Abraham Lincoln and the bottom 47%

Abraham Lincoln and the Bottom 47%

Recently, a presidential candidate referred to bottom 47% of the American population as self identified victims. Abraham Lincoln had a different view of the poor. He had a deep concern for the less fortunate in society as is illustrated by this story (below). Would we lived in such times that this kind of judgment (and the kind of man who would make it) were honored and esteemed. Instead we are told to worship and respect the “job creators,” the PR name for what are often little more than predators.

James Pilant

 

“AND YOU DON’T WEAR HOOPSKIRTS.”

 

An Ohio Senator had an appointment with President Lincoln at six o’clock, and as he entered the vestibule of the White House his attention was attracted toward a poorly clad young woman, who was violently sobbing. He asked her the cause of her distress. She said she had been ordered away by the servants, after vainly waiting many hours to see the President about her only brother, who had been condemned to death. Her story was this:

 She and her brother were foreigners, and orphans. They had been in this country several years. Her brother enlisted in the army, but, through bad influences, was induced to desert. He was captured, tried and sentenced to be shot—the old story.

 The poor girl had obtained the signatures of some persons who had formerly known him, to a petition for a pardon, and alone had come to Washington to lay the case before the President. Thronged as the waiting-rooms always were, she had passed the long hours of two days trying in vain to get an audience, and had at length been ordered away.

 The gentleman’s feelings were touched. He said to her that he had come to see the President, but did not know as he should succeed. He told her, however, to follow him upstairs, and he would see what could be done for her.

 Just before reaching the door, Mr. Lincoln came out, and, meeting his friend, said good-humoredly, “Are you not ahead of time?” The gentleman showed him his watch, with the hand upon the hour of six.

 “Well,” returned Mr. Lincoln, “I have been so busy to-day that I have not had time to get a lunch. Go in and sit down; I will be back directly.”

 The gentleman made the young woman accompany him into the office, and when they were seated, said to her: “Now, my good girl, I want you to muster all the courage you have in the world. When the President comes back, he will sit down in that armchair. I shall get up to speak to him, and as I do so you must force yourself between us, and insist upon his examination of your papers, telling him it is a case of life and death, and admits of no delay.” These instructions were carried out to the letter. Mr. Lincoln was at first somewhat surprised at the apparent forwardness of the young woman, but observing her distressed appearance, he ceased conversation with his friend, and commenced an examination of the document she had placed in his hands.

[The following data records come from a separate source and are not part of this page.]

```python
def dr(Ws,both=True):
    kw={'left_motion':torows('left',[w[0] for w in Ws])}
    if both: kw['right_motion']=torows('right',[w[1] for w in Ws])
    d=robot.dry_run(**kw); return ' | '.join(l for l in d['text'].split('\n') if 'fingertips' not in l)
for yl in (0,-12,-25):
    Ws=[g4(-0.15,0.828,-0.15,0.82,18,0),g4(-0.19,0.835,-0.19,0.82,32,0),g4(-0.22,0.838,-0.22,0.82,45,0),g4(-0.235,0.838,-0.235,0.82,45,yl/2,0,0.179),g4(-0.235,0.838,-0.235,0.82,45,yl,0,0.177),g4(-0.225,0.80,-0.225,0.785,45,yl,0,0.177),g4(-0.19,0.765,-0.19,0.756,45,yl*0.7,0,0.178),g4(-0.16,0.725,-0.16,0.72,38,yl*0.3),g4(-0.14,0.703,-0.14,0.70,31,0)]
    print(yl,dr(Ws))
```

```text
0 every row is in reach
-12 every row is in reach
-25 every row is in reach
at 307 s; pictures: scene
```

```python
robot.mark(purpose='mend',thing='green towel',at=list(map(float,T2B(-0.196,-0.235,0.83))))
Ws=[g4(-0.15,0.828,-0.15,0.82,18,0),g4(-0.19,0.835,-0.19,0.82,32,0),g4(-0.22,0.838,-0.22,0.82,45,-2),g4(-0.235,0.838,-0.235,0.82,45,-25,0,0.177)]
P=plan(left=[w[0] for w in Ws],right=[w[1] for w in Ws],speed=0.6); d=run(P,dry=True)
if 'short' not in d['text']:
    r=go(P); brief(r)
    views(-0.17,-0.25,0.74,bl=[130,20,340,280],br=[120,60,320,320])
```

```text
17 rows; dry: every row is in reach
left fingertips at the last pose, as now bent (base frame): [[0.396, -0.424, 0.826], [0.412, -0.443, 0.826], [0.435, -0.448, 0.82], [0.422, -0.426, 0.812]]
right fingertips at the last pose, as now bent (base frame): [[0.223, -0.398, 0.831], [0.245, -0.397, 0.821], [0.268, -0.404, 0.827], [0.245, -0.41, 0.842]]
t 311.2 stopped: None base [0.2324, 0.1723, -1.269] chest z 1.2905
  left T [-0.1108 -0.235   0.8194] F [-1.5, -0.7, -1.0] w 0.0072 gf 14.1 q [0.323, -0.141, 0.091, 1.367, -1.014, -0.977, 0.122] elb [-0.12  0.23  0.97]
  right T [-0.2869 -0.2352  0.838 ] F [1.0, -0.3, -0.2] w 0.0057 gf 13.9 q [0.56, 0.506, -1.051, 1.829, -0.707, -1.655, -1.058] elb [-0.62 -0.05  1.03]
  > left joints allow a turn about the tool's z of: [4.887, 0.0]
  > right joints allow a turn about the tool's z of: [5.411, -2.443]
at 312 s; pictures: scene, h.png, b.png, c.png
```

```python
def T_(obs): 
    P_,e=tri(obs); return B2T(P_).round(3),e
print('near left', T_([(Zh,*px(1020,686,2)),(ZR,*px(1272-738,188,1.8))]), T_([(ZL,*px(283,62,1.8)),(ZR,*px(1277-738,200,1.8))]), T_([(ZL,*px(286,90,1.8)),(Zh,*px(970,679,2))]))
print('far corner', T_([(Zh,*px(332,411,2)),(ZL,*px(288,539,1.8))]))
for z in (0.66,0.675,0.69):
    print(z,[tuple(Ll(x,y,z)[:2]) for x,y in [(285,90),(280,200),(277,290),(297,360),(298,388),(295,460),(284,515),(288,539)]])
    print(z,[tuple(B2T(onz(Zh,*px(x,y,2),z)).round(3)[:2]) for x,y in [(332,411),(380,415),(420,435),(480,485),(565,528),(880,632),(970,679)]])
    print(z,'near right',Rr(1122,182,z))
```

 Glancing from it to the face of the petitioner, whose tears had broken forth afresh, he studied its expression for a moment, and then his eye fell upon her scanty but neat dress. Instantly his face lighted up.

 “My poor girl,” said he, “you have come here with no Governor, or Senator, or member of Congress to plead your cause. You seem honest and truthful; and you don’t wear hoopskirts—and I will be whipped but I will pardon your brother.” And he did.

From – LINCOLN’S YARNS AND STORIES

A Complete Collection of the Funny and Witty Anecdotes that made Abraham Lincoln Famous as America’s Greatest Story Teller With Introduction and Anecdotes

By Alexander K. McClure

(This material is in the public domain.)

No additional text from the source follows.